DenseMap<const MachineInstr *, std::optional<MachineOperand>> DemandedVLs;
};
/// Represents the EMUL and EEW of a MachineOperand.
struct OperandInfo {
// Represent as 1,2,4,8, ... and fractional indicator. This is because
// EMUL can take on values that don't map to RISCVVType::VLMUL values exactly.
// For example, a mask operand can have an EMUL less than MF8.
// If nullopt, then EMUL isn't used (i.e. only a single scalar is read).
std::optional<std::pair<unsigned, bool>> EMUL;
unsigned Log2EEW;
OperandInfo(RISCVVType::VLMUL EMUL, unsigned Log2EEW)
: EMUL(RISCVVType::decodeVLMUL(EMUL)), Log2EEW(Log2EEW) {}
OperandInfo(std::pair<unsigned, bool> EMUL, unsigned Log2EEW)
: EMUL(EMUL), Log2EEW(Log2EEW) {}
OperandInfo(unsigned Log2EEW) : Log2EEW(Log2EEW) {}
OperandInfo() = delete;
/// Return true if the EMUL and EEW produced by \p Def is compatible with the
/// EMUL and EEW used by \p User.
static bool areCompatible(const OperandInfo &Def, const OperandInfo &User) {
if (Def.Log2EEW != User.Log2EEW)
return false;
if (User.EMUL && Def.EMUL != User.EMUL)
return false;
return true;
}
void print(raw_ostream &OS) const {
if (EMUL) {
OS << "EMUL: m";
if (EMUL->second)
OS << "f";
OS << EMUL->first;
} else
OS << "EMUL: none\n";
OS << ", EEW: " << (1 << Log2EEW);
}
};
} // end anonymous namespace
char RISCVVLOptimizer::ID = 0;
INITIALIZE_PASS_BEGIN(RISCVVLOptimizer, DEBUG_TYPE, PASS_NAME, false, false)
INITIALIZE_PASS_DEPENDENCY(MachineDominatorTreeWrapperPass)
INITIALIZE_PASS_END(RISCVVLOptimizer, DEBUG_TYPE, PASS_NAME, false, false)

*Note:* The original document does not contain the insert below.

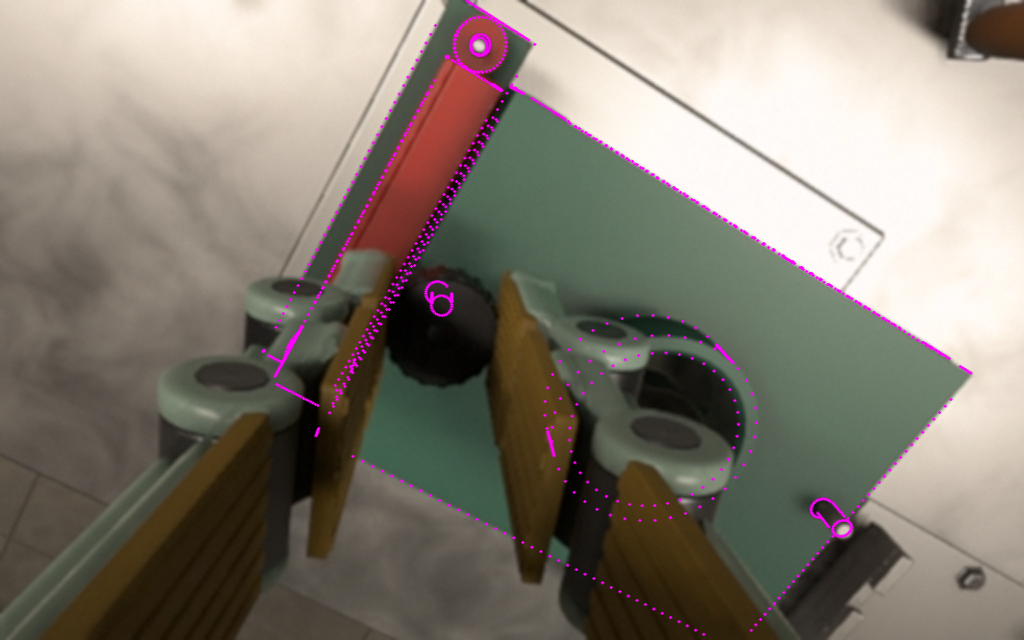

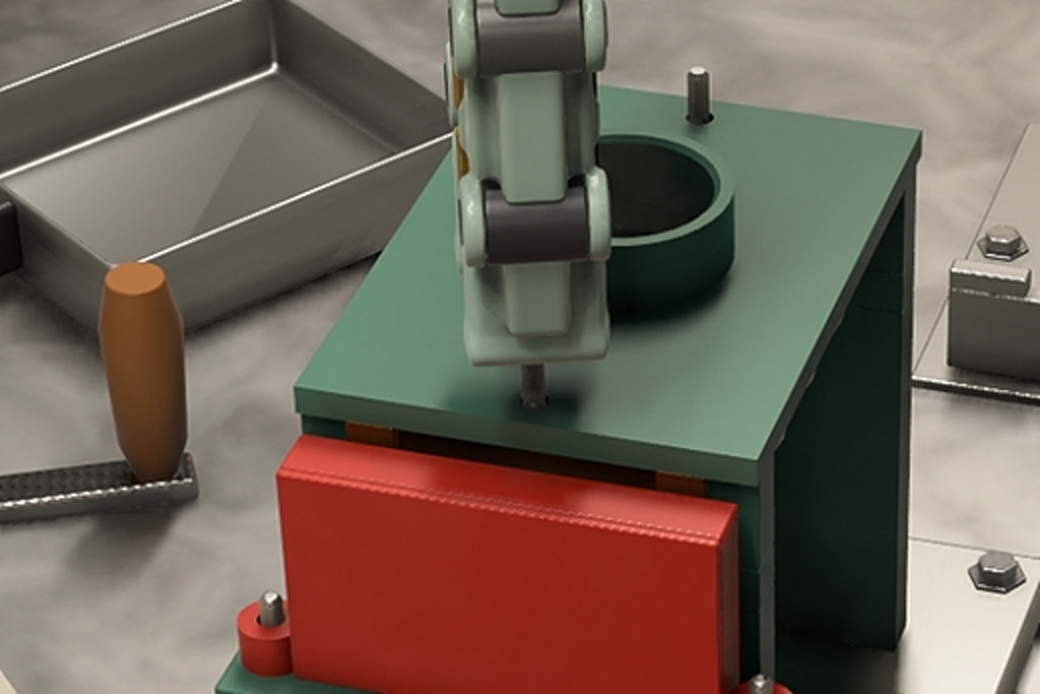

FunctionPass *llvm::createRISCVVLOptimizerPass() {
return new RISCVVLOptimizer();
}
LLVM_ATTRIBUTE_UNUSED
static raw_ostream &operator<<(raw_ostream &OS, const OperandInfo &OI) {
OI.print(OS);
return OS;
}
LLVM_ATTRIBUTE_UNUSED
static raw_ostream &operator<<(raw_ostream &OS,
const std::optional<OperandInfo> &OI) {
if (OI)
OI->print(OS);
else
OS << "nullopt";
return OS;
}
/// Return EMUL = (EEW / SEW) * LMUL where EEW comes from Log2EEW and LMUL and
/// SEW are from the TSFlags of MI.
static std::pair<unsigned, bool>
getEMULEqualsEEWDivSEWTimesLMUL(unsigned Log2EEW, const MachineInstr &MI) {
RISCVVType::VLMUL MIVLMUL = RISCVII::getLMul(MI.getDesc().TSFlags);
auto [MILMUL, MILMULIsFractional] = RISCVVType::decodeVLMUL(MIVLMUL);
unsigned MILog2SEW =
MI.getOperand(RISCVII::getSEWOpNum(MI.getDesc())).getImm();
// Mask instructions will have 0 as the SEW operand. But the LMUL of these
// instructions is calculated is as if the SEW operand was 3 (e8).
if (MILog2SEW == 0)
MILog2SEW = 3;
unsigned MISEW = 1 << MILog2SEW;
unsigned EEW = 1 << Log2EEW;
// Calculate (EEW/SEW)*LMUL preserving fractions less than 1. Use GCD
// to put fraction in simplest form.
unsigned Num = EEW, Denom = MISEW;
int GCD = MILMULIsFractional ? std::gcd(Num, Denom * MILMUL)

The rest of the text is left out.